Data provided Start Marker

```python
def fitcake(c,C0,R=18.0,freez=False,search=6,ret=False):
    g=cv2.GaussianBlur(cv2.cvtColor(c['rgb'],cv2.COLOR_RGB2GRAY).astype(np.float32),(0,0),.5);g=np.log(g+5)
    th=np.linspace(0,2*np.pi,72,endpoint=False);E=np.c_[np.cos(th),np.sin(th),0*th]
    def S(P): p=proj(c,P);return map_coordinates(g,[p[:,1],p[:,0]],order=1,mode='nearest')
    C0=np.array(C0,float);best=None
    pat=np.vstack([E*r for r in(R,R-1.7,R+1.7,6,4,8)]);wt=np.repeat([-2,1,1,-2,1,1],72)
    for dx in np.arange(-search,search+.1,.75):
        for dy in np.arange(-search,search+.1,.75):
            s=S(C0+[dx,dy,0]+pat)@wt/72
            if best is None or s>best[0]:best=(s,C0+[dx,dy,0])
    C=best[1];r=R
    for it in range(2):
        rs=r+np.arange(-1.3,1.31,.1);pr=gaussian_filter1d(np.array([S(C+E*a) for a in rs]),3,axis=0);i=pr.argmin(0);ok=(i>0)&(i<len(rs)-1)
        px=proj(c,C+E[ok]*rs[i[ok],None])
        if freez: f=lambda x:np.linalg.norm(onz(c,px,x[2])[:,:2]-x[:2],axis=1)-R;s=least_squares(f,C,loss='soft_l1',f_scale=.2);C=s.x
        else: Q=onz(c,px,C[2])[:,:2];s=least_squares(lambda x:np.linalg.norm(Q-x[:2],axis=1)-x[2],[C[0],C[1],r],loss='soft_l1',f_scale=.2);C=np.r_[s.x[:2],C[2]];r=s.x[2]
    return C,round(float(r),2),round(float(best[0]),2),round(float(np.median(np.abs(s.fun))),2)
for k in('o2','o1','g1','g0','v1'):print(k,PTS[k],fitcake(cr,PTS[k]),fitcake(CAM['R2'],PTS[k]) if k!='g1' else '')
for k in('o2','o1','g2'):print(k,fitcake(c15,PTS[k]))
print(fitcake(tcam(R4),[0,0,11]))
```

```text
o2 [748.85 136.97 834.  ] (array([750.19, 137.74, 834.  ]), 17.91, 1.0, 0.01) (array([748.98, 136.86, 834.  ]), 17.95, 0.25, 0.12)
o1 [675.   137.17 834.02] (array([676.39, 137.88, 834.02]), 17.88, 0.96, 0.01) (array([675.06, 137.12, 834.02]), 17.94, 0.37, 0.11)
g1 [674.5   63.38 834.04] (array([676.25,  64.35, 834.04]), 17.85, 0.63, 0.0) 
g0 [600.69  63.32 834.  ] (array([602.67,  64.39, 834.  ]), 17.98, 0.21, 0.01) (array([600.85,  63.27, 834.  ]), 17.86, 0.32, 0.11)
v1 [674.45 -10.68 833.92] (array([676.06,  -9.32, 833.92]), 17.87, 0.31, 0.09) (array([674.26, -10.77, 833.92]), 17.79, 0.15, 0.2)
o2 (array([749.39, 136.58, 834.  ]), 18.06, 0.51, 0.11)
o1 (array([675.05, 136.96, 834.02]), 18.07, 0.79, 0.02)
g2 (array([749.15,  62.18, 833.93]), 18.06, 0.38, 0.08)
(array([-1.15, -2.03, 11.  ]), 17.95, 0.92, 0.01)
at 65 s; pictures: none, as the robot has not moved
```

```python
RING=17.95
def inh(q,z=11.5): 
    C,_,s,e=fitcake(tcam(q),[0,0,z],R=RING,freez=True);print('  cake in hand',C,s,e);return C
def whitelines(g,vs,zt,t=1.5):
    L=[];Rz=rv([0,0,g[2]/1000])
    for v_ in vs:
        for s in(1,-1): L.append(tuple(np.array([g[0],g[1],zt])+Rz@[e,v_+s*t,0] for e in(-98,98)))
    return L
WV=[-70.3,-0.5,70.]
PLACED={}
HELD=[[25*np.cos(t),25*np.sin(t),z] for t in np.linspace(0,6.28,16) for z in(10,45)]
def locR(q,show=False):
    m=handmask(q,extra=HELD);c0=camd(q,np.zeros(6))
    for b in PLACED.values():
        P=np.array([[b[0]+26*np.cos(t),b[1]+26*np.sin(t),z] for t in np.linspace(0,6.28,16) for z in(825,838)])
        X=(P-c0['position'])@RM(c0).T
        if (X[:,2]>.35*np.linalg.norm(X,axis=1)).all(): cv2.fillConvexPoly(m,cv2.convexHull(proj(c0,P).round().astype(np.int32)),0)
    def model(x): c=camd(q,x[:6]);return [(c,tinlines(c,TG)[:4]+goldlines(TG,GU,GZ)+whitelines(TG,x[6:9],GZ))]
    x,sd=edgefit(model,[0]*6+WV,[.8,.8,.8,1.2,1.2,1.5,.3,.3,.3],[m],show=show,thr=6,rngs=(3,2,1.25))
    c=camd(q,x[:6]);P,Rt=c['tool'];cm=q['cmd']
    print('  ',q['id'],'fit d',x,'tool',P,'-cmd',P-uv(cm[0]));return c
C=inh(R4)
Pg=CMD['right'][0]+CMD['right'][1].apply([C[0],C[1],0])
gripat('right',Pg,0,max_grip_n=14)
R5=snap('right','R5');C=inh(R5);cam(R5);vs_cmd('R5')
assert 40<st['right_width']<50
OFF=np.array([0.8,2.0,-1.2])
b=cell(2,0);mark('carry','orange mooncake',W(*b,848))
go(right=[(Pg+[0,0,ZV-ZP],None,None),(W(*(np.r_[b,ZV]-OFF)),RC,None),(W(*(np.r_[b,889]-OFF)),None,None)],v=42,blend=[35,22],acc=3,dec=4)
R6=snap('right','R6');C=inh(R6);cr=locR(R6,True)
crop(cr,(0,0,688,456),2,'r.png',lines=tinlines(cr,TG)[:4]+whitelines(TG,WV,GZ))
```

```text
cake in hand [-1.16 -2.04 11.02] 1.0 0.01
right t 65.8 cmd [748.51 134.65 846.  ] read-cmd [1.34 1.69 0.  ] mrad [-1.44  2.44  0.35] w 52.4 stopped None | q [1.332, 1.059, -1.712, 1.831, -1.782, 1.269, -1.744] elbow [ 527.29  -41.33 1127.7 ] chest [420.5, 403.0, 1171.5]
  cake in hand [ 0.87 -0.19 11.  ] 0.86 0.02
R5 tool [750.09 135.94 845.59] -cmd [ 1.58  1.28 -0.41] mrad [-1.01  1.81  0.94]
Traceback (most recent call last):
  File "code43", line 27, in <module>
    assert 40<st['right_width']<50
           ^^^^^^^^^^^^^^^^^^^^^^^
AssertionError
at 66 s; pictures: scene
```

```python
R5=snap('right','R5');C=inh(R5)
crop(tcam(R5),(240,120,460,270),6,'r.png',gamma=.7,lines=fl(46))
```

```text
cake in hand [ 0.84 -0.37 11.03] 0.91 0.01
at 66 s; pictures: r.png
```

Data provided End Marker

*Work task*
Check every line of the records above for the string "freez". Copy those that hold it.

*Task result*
def fitcake(c,C0,R=18.0,freez=False,search=6,ret=False):
        if freez: f=lambda x:np.linalg.norm(onz(c,px,x[2])[:,:2]-x[:2],axis=1)-R;s=least_squares(f,C,loss='soft_l1',f_scale=.2);C=s.x
    C,_,s,e=fitcake(tcam(q),[0,0,z],R=RING,freez=True);print('  cake in hand',C,s,e);return C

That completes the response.